A inteligência artificial em apoio ao sistema de justiça: Projeto Mandamus.

18/2/2022

Desde 2018, com o desenvolvimento do Projeto Victor, a discussão sobre aplicação da inteligência artificial ao Direito vem ganhando espaço no cenário brasileiro. Argumentos contrários e favoráveis permeiam os debates de juristas que se debruçam em examinar as consequências da introdução de novas ferramentas no sistema de justiça brasileiro.

O processo jurisdicional passa a conter novos elementos que buscam otimizar o trabalho dos servidores diminuindo ou acabando com o tempo morto do processo, assim como agregando novas unidades de trabalho.

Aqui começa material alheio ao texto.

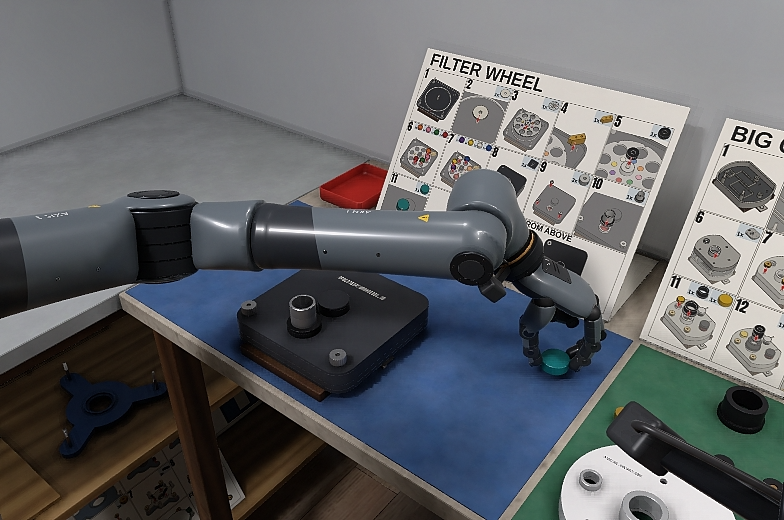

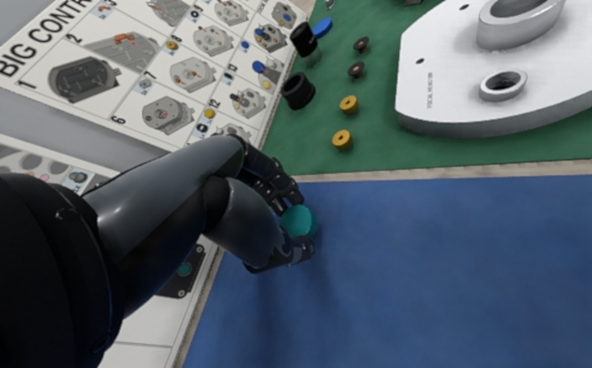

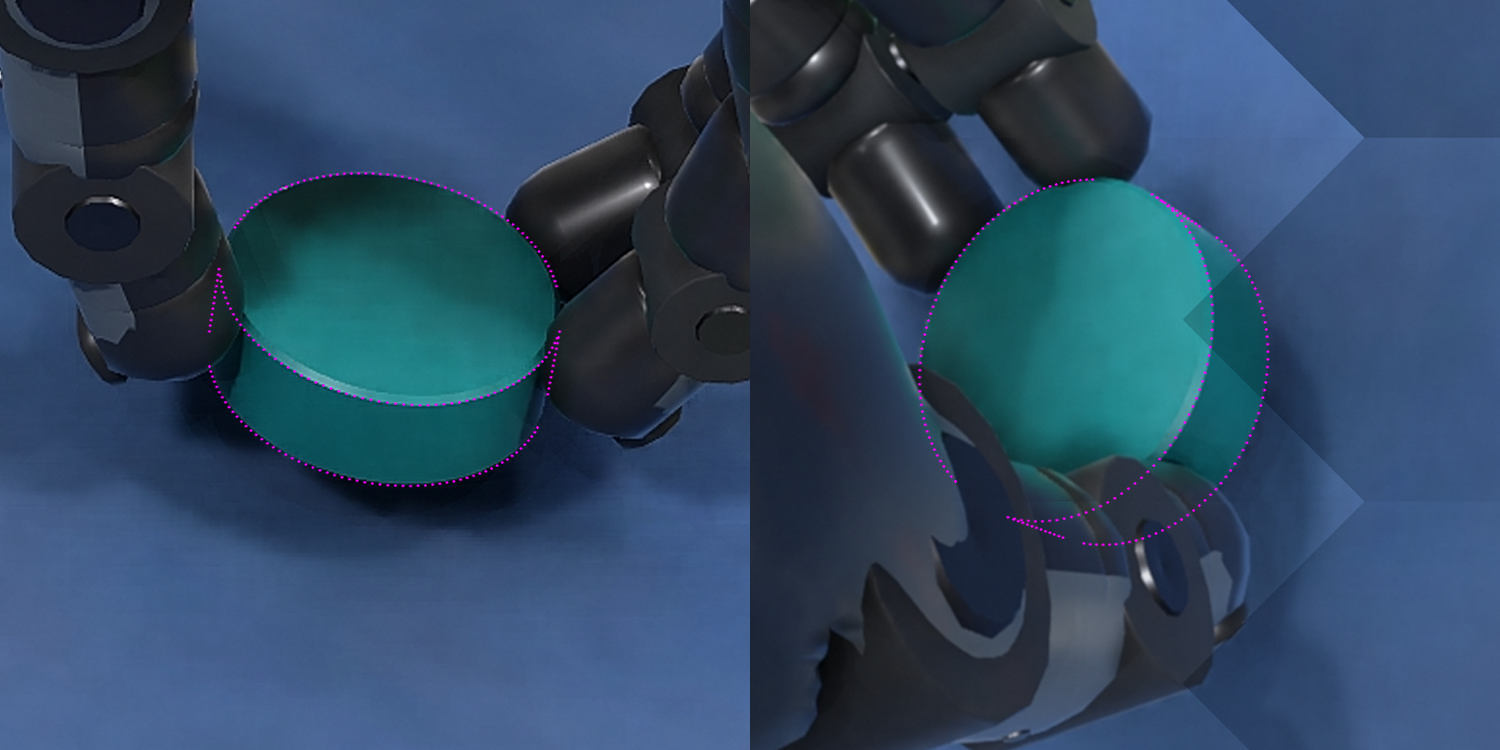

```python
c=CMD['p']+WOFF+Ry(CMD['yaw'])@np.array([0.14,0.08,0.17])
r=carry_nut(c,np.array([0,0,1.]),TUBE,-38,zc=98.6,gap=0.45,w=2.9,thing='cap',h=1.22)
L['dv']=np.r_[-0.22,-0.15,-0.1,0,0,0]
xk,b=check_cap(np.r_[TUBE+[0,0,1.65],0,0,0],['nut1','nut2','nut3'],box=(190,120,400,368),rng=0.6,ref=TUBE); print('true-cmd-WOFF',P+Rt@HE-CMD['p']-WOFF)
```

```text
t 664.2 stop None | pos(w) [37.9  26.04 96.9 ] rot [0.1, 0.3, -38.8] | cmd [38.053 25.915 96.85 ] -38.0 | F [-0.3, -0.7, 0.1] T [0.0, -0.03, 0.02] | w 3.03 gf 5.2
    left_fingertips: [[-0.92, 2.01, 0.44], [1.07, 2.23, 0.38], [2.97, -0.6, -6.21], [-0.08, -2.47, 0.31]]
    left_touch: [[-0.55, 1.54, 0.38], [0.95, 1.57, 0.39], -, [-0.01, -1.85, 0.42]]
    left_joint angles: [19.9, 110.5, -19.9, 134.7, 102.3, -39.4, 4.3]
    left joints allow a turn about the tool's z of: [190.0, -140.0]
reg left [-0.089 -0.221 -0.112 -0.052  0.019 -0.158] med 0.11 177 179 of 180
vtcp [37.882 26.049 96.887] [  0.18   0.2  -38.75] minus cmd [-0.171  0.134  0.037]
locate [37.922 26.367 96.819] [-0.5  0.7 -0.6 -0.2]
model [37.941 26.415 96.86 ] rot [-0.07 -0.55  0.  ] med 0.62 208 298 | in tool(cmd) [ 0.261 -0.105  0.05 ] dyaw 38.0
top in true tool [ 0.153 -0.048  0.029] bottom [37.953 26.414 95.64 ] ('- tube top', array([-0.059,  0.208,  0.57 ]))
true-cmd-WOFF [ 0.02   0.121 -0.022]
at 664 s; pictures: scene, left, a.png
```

Nesse sentido, não é suficiente pensar o processo jurisdicional com a visão conservadora e privatista que sempre existiu. Ao lado da introdução de novas tecnologias, o processo e o judiciário ganharam outra roupagem com o CPC/15. Hoje, o ideal é que uma decisão proferida pelas altas Cortes brasileiras seja replicada pelos demais órgãos judiciais e administrativos, formando uma cadeia argumentativa convergente capaz de trazer mais isonomia e previsibilidade aos jurisdicionados. Essa cadeia argumentativa deve possuir um tempo razoável e, para tanto, o judiciário vem investindo em tecnologia para aperfeiçoar e apoiar a prestação da tutela jurisdicional. 

Ao lado dessa visão aberta é preciso incorporar, em seus conceitos, definições e natureza jurídica, elementos como vulnerabilidade digital, acesso às Cortes e atuação universalizável da decisão.

A inteligência artificial vem contribuindo muito para a aproximação da tecnologia ao Direito. E as mudanças são surpreendentes! O que dizer sobre a exponencial exposição que tem-se sobre informações (dados) que podem significar encaminhamentos estratégicos em atividades profissionais. Uma pesquisa em desenvolvimento, no MIT-CSAIL, mostra um inovador sistema de ativação de cores e atualização de imagens em superfícies de objetos pode revolucionar todo um sistema “estável” de designs de objetos de nosso dia-a-dia, com potencial para torná-los - assim como nossas telas de computador, smartphones - objetos fornecedores de informações permanentemente atualizáveis (como uma caneca de chá ou café), que pode apresentar em sua superfície nossa agenda de compromissos, notícias profissionais relevantes, processos de notificações ou redes profissionais/sociais. E o ChromoUpdate é apenas um exemplo do que indica que a era da inteligência artificial propõe em relação a novos paradigmas e desafios.

Este processo de ressignificação de estruturas tradicionais de recebimento de dados, associado à fluidez nos tempos atuais, apresenta novas demandas de velocidade. A construção, comunicação e ajuste da decisão ao tempo em determinada sociedade é um destes processos impactados e fator de profundo estresse e desafios. Neste contexto, há um papel muito interessante da tecnologia, no sentido de incrementar as capacidades humanas, ampliando sua percepção, atenção ao detalhamento, robustez, coerência, agilidade, entre outras.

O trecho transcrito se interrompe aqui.